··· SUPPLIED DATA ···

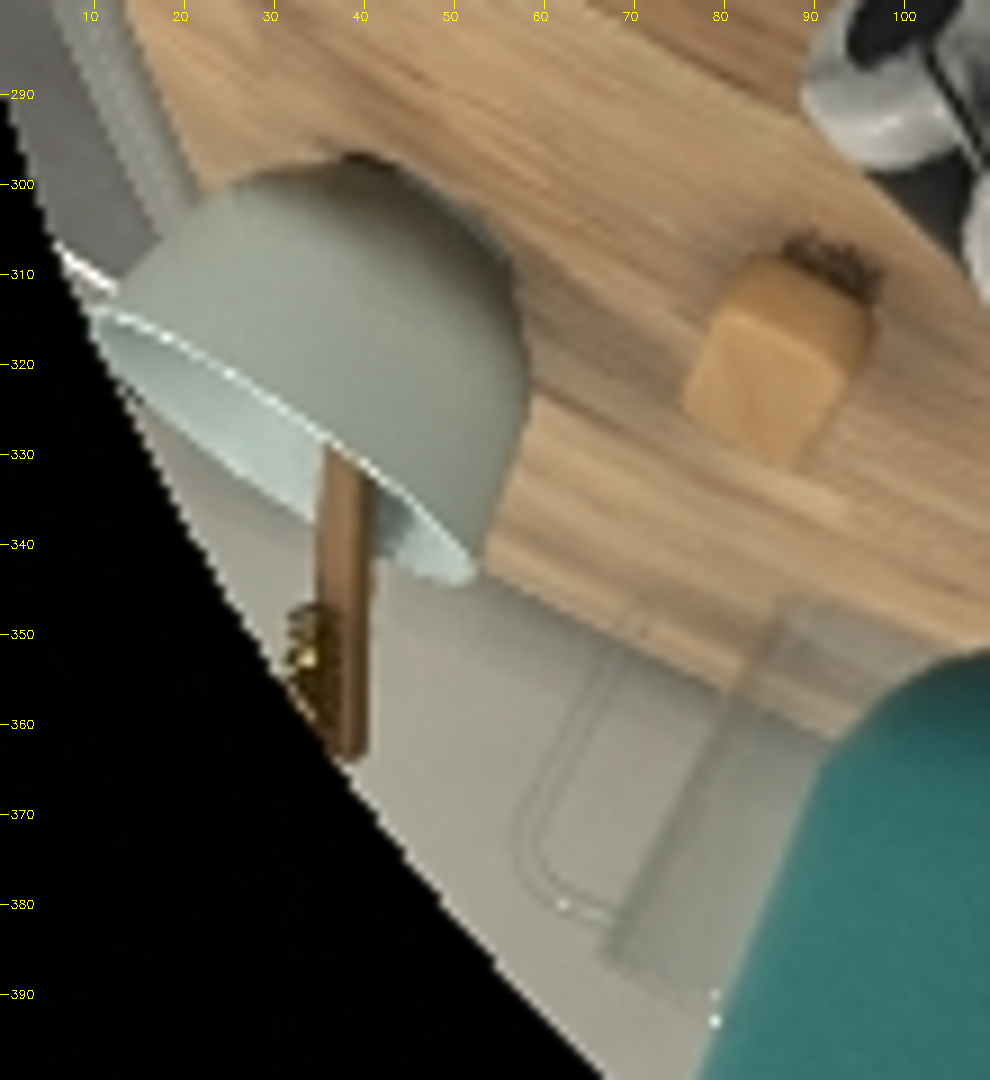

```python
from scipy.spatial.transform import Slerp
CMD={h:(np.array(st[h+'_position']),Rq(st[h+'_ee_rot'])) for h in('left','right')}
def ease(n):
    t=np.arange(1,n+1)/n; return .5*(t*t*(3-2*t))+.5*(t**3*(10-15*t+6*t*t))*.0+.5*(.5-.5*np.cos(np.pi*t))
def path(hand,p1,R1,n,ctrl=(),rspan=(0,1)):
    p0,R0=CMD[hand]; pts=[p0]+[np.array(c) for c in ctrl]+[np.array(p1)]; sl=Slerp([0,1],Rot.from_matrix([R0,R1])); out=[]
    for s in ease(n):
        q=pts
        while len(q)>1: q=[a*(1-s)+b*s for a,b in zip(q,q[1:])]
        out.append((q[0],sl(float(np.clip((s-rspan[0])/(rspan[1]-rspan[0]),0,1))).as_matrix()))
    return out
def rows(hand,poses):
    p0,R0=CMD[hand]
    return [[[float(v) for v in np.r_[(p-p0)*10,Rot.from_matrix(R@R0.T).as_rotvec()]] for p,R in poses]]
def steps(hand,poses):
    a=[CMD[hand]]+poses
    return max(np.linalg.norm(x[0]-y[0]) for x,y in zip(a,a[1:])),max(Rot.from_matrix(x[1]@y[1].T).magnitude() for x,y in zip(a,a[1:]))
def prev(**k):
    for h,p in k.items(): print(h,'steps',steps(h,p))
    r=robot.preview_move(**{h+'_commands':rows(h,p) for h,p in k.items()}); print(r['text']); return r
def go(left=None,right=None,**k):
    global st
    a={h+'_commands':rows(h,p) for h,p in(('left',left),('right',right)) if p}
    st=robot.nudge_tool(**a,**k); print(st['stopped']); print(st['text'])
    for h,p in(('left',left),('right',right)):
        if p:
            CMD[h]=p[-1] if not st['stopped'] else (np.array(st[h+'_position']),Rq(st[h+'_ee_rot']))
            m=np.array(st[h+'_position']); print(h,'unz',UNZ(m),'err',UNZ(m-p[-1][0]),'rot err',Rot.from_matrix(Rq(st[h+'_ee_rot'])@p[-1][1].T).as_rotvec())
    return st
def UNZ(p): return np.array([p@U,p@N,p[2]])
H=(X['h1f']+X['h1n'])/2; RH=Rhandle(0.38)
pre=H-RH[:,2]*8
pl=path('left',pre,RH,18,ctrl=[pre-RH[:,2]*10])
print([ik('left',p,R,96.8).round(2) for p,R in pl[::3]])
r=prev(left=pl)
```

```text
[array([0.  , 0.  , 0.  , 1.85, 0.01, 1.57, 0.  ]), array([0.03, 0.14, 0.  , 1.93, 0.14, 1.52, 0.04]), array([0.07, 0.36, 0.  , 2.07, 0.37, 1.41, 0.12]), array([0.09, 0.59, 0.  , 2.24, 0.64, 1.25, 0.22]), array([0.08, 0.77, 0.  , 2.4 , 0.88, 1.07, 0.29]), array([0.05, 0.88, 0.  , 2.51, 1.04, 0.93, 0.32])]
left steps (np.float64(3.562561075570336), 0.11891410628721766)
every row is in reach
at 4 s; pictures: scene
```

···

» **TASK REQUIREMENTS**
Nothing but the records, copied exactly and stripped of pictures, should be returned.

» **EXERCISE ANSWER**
```python
from scipy.spatial.transform import Slerp
CMD={h:(np.array(st[h+'_position']),Rq(st[h+'_ee_rot'])) for h in('left','right')}
def ease(n):
    t=np.arange(1,n+1)/n; return .5*(t*t*(3-2*t))+.5*(t**3*(10-15*t+6*t*t))*.0+.5*(.5-.5*np.cos(np.pi*t))
def path(hand,p1,R1,n,ctrl=(),rspan=(0,1)):
    p0,R0=CMD[hand]; pts=[p0]+[np.array(c) for c in ctrl]+[np.array(p1)]; sl=Slerp([0,1],Rot.from_matrix([R0,R1])); out=[]
    for s in ease(n):
        q=pts
        while len(q)>1: q=[a*(1-s)+b*s for a,b in zip(q,q[1:])]
        out.append((q[0],sl(float(np.clip((s-rspan[0])/(rspan[1]-rspan[0]),0,1))).as_matrix()))
    return out
def rows(hand,poses):
    p0,R0=CMD[hand]
    return [[[float(v) for v in np.r_[(p-p0)*10,Rot.from_matrix(R@R0.T).as_rotvec()]] for p,R in poses]]
def steps(hand,poses):
    a=[CMD[hand]]+poses
    return max(np.linalg.norm(x[0]-y[0]) for x,y in zip(a,a[1:])),max(Rot.from_matrix(x[1]@y[1].T).magnitude() for x,y in zip(a,a[1:]))
def prev(**k):
    for h,p in k.items(): print(h,'steps',steps(h,p))
    r=robot.preview_move(**{h+'_commands':rows(h,p) for h,p in k.items()}); print(r['text']); return r
def go(left=None,right=None,**k):
    global st
    a={h+'_commands':rows(h,p) for h,p in(('left',left),('right',right)) if p}
    st=robot.nudge_tool(**a,**k); print(st['stopped']); print(st['text'])
    for h,p in(('left',left),('right',right)):
        if p:
            CMD[h]=p[-1] if not st['stopped'] else (np.array(st[h+'_position']),Rq(st[h+'_ee_rot']))
            m=np.array(st[h+'_position']); print(h,'unz',UNZ(m),'err',UNZ(m-p[-1][0]),'rot err',Rot.from_matrix(Rq(st[h+'_ee_rot'])@p[-1][1].T).as_rotvec())
    return st
def UNZ(p): return np.array([p@U,p@N,p[2]])
H=(X['h1f']+X['h1n'])/2; RH=Rhandle(0.38)
pre=H-RH[:,2]*8
pl=path('left',pre,RH,18,ctrl=[pre-RH[:,2]*10])
print([ik('left',p,R,96.8).round(2) for p,R in pl[::3]])
r=prev(left=pl)
```

```text
[array([0.  , 0.  , 0.  , 1.85, 0.01, 1.57, 0.  ]), array([0.03, 0.14, 0.  , 1.93, 0.14, 1.52, 0.04]), array([0.07, 0.36, 0.  , 2.07, 0.37, 1.41, 0.12]), array([0.09, 0.59, 0.  , 2.24, 0.64, 1.25, 0.22]), array([0.08, 0.77, 0.  , 2.4 , 0.88, 1.07, 0.29]), array([0.05, 0.88, 0.  , 2.51, 1.04, 0.93, 0.32])]
left steps (np.float64(3.562561075570336), 0.11891410628721766)
every row is in reach
at 4 s; pictures: scene
```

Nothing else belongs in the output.